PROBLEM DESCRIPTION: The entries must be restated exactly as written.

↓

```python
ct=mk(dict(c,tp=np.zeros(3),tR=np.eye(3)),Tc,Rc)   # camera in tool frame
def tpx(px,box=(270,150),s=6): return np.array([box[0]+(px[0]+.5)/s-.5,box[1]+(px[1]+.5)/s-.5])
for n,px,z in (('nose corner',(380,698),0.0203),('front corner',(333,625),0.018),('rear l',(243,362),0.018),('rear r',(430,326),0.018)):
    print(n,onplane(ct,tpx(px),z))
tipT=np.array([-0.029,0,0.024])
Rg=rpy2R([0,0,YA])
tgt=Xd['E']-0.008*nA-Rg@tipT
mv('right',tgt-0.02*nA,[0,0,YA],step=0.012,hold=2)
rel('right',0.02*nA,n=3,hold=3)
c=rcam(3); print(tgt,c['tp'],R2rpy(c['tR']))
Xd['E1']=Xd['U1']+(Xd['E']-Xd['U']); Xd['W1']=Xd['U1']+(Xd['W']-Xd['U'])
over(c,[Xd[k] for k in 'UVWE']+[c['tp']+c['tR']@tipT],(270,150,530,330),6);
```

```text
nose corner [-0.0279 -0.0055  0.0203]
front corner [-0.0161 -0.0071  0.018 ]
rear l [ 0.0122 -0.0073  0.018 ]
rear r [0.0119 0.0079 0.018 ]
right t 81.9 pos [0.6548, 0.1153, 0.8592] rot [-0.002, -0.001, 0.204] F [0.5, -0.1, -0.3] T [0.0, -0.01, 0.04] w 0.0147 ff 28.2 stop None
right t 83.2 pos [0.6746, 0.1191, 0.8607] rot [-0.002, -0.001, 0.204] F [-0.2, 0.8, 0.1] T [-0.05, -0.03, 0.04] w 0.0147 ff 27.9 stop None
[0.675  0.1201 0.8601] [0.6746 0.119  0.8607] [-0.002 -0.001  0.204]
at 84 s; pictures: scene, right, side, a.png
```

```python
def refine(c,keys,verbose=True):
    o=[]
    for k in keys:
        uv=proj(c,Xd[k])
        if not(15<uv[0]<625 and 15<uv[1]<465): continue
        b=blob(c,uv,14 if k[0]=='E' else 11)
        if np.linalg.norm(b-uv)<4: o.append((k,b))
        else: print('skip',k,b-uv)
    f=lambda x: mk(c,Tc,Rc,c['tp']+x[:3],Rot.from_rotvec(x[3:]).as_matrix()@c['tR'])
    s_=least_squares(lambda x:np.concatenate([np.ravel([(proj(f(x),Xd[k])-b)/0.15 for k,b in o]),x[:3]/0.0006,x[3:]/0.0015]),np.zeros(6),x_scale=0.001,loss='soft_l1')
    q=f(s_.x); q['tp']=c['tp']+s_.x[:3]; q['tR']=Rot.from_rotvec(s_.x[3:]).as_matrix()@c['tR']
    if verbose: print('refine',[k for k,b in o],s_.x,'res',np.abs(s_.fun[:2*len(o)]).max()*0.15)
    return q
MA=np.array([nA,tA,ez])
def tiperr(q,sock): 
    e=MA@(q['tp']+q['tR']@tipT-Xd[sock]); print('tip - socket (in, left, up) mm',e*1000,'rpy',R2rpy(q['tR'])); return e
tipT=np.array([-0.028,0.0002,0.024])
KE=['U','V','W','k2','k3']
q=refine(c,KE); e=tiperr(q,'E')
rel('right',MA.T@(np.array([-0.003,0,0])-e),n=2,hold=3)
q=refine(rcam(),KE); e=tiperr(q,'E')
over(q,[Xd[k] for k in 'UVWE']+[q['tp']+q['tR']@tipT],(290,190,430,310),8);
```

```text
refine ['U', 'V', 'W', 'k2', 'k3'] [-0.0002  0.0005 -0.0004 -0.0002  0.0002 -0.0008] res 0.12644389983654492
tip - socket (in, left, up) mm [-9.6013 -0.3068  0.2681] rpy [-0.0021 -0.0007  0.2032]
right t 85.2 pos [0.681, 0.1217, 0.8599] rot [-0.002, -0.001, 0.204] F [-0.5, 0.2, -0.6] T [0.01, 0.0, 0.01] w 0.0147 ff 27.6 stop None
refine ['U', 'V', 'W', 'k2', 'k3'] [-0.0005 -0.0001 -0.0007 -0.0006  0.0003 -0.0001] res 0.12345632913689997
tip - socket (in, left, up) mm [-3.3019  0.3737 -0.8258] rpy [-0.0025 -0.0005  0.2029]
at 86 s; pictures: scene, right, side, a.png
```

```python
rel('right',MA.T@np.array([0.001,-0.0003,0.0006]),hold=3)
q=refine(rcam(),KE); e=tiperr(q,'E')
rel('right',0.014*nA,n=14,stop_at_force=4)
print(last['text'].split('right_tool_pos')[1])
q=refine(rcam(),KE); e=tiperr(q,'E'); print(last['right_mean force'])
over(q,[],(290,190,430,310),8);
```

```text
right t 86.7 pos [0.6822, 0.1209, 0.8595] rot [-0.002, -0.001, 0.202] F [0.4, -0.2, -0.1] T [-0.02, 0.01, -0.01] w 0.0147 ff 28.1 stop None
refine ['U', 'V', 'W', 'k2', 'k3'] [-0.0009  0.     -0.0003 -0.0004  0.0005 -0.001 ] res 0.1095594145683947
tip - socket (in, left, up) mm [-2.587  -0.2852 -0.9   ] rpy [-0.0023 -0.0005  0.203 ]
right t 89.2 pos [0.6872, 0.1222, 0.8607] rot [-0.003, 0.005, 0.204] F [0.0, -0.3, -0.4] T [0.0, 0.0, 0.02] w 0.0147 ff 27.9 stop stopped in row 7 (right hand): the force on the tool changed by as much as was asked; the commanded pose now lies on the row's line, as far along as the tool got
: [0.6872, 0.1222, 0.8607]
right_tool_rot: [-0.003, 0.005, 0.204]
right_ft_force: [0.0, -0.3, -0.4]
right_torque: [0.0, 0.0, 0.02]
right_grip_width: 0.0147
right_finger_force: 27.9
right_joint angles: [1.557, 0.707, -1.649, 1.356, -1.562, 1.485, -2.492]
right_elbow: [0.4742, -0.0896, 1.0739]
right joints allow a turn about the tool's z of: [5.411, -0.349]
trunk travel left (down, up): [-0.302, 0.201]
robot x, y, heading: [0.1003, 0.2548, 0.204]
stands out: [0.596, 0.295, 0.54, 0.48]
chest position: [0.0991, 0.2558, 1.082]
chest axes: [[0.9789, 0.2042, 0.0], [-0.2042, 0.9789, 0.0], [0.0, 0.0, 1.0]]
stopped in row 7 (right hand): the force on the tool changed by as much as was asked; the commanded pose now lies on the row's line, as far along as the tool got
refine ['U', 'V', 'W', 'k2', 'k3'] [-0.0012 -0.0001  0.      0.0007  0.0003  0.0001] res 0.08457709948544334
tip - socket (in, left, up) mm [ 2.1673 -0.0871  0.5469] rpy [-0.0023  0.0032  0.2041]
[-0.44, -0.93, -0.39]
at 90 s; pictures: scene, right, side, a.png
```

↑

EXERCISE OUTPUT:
```python
ct=mk(dict(c,tp=np.zeros(3),tR=np.eye(3)),Tc,Rc)   # camera in tool frame
def tpx(px,box=(270,150),s=6): return np.array([box[0]+(px[0]+.5)/s-.5,box[1]+(px[1]+.5)/s-.5])
for n,px,z in (('nose corner',(380,698),0.0203),('front corner',(333,625),0.018),('rear l',(243,362),0.018),('rear r',(430,326),0.018)):
    print(n,onplane(ct,tpx(px),z))
tipT=np.array([-0.029,0,0.024])
Rg=rpy2R([0,0,YA])
tgt=Xd['E']-0.008*nA-Rg@tipT
mv('right',tgt-0.02*nA,[0,0,YA],step=0.012,hold=2)
rel('right',0.02*nA,n=3,hold=3)
c=rcam(3); print(tgt,c['tp'],R2rpy(c['tR']))
Xd['E1']=Xd['U1']+(Xd['E']-Xd['U']); Xd['W1']=Xd['U1']+(Xd['W']-Xd['U'])
over(c,[Xd[k] for k in 'UVWE']+[c['tp']+c['tR']@tipT],(270,150,530,330),6);
```

```text
nose corner [-0.0279 -0.0055  0.0203]
front corner [-0.0161 -0.0071  0.018 ]
rear l [ 0.0122 -0.0073  0.018 ]
rear r [0.0119 0.0079 0.018 ]
right t 81.9 pos [0.6548, 0.1153, 0.8592] rot [-0.002, -0.001, 0.204] F [0.5, -0.1, -0.3] T [0.0, -0.01, 0.04] w 0.0147 ff 28.2 stop None
right t 83.2 pos [0.6746, 0.1191, 0.8607] rot [-0.002, -0.001, 0.204] F [-0.2, 0.8, 0.1] T [-0.05, -0.03, 0.04] w 0.0147 ff 27.9 stop None
[0.675  0.1201 0.8601] [0.6746 0.119  0.8607] [-0.002 -0.001  0.204]
at 84 s; pictures: scene, right, side, a.png
```

```python
def refine(c,keys,verbose=True):
    o=[]
    for k in keys:
        uv=proj(c,Xd[k])
        if not(15<uv[0]<625 and 15<uv[1]<465): continue
        b=blob(c,uv,14 if k[0]=='E' else 11)
        if np.linalg.norm(b-uv)<4: o.append((k,b))
        else: print('skip',k,b-uv)
    f=lambda x: mk(c,Tc,Rc,c['tp']+x[:3],Rot.from_rotvec(x[3:]).as_matrix()@c['tR'])
    s_=least_squares(lambda x:np.concatenate([np.ravel([(proj(f(x),Xd[k])-b)/0.15 for k,b in o]),x[:3]/0.0006,x[3:]/0.0015]),np.zeros(6),x_scale=0.001,loss='soft_l1')
    q=f(s_.x); q['tp']=c['tp']+s_.x[:3]; q['tR']=Rot.from_rotvec(s_.x[3:]).as_matrix()@c['tR']
    if verbose: print('refine',[k for k,b in o],s_.x,'res',np.abs(s_.fun[:2*len(o)]).max()*0.15)
    return q
MA=np.array([nA,tA,ez])
def tiperr(q,sock): 
    e=MA@(q['tp']+q['tR']@tipT-Xd[sock]); print('tip - socket (in, left, up) mm',e*1000,'rpy',R2rpy(q['tR'])); return e
tipT=np.array([-0.028,0.0002,0.024])
KE=['U','V','W','k2','k3']
q=refine(c,KE); e=tiperr(q,'E')
rel('right',MA.T@(np.array([-0.003,0,0])-e),n=2,hold=3)
q=refine(rcam(),KE); e=tiperr(q,'E')
over(q,[Xd[k] for k in 'UVWE']+[q['tp']+q['tR']@tipT],(290,190,430,310),8);
```

```text
refine ['U', 'V', 'W', 'k2', 'k3'] [-0.0002  0.0005 -0.0004 -0.0002  0.0002 -0.0008] res 0.12644389983654492
tip - socket (in, left, up) mm [-9.6013 -0.3068  0.2681] rpy [-0.0021 -0.0007  0.2032]
right t 85.2 pos [0.681, 0.1217, 0.8599] rot [-0.002, -0.001, 0.204] F [-0.5, 0.2, -0.6] T [0.01, 0.0, 0.01] w 0.0147 ff 27.6 stop None
refine ['U', 'V', 'W', 'k2', 'k3'] [-0.0005 -0.0001 -0.0007 -0.0006  0.0003 -0.0001] res 0.12345632913689997
tip - socket (in, left, up) mm [-3.3019  0.3737 -0.8258] rpy [-0.0025 -0.0005  0.2029]
at 86 s; pictures: scene, right, side, a.png
```

```python
rel('right',MA.T@np.array([0.001,-0.0003,0.0006]),hold=3)
q=refine(rcam(),KE); e=tiperr(q,'E')
rel('right',0.014*nA,n=14,stop_at_force=4)
print(last['text'].split('right_tool_pos')[1])
q=refine(rcam(),KE); e=tiperr(q,'E'); print(last['right_mean force'])
over(q,[],(290,190,430,310),8);
```

```text
right t 86.7 pos [0.6822, 0.1209, 0.8595] rot [-0.002, -0.001, 0.202] F [0.4, -0.2, -0.1] T [-0.02, 0.01, -0.01] w 0.0147 ff 28.1 stop None
refine ['U', 'V', 'W', 'k2', 'k3'] [-0.0009  0.     -0.0003 -0.0004  0.0005 -0.001 ] res 0.1095594145683947
tip - socket (in, left, up) mm [-2.587  -0.2852 -0.9   ] rpy [-0.0023 -0.0005  0.203 ]
right t 89.2 pos [0.6872, 0.1222, 0.8607] rot [-0.003, 0.005, 0.204] F [0.0, -0.3, -0.4] T [0.0, 0.0, 0.02] w 0.0147 ff 27.9 stop stopped in row 7 (right hand): the force on the tool changed by as much as was asked; the commanded pose now lies on the row's line, as far along as the tool got
: [0.6872, 0.1222, 0.8607]
right_tool_rot: [-0.003, 0.005, 0.204]
right_ft_force: [0.0, -0.3, -0.4]
right_torque: [0.0, 0.0, 0.02]
right_grip_width: 0.0147
right_finger_force: 27.9
right_joint angles: [1.557, 0.707, -1.649, 1.356, -1.562, 1.485, -2.492]
right_elbow: [0.4742, -0.0896, 1.0739]
right joints allow a turn about the tool's z of: [5.411, -0.349]
trunk travel left (down, up): [-0.302, 0.201]
robot x, y, heading: [0.1003, 0.2548, 0.204]
stands out: [0.596, 0.295, 0.54, 0.48]
chest position: [0.0991, 0.2558, 1.082]
chest axes: [[0.9789, 0.2042, 0.0], [-0.2042, 0.9789, 0.0], [0.0, 0.0, 1.0]]
stopped in row 7 (right hand): the force on the tool changed by as much as was asked; the commanded pose now lies on the row's line, as far along as the tool got
refine ['U', 'V', 'W', 'k2', 'k3'] [-0.0012 -0.0001  0.      0.0007  0.0003  0.0001] res 0.08457709948544334
tip - socket (in, left, up) mm [ 2.1673 -0.0871  0.5469] rpy [-0.0023  0.0032  0.2041]
[-0.44, -0.93, -0.39]
at 90 s; pictures: scene, right, side, a.png
```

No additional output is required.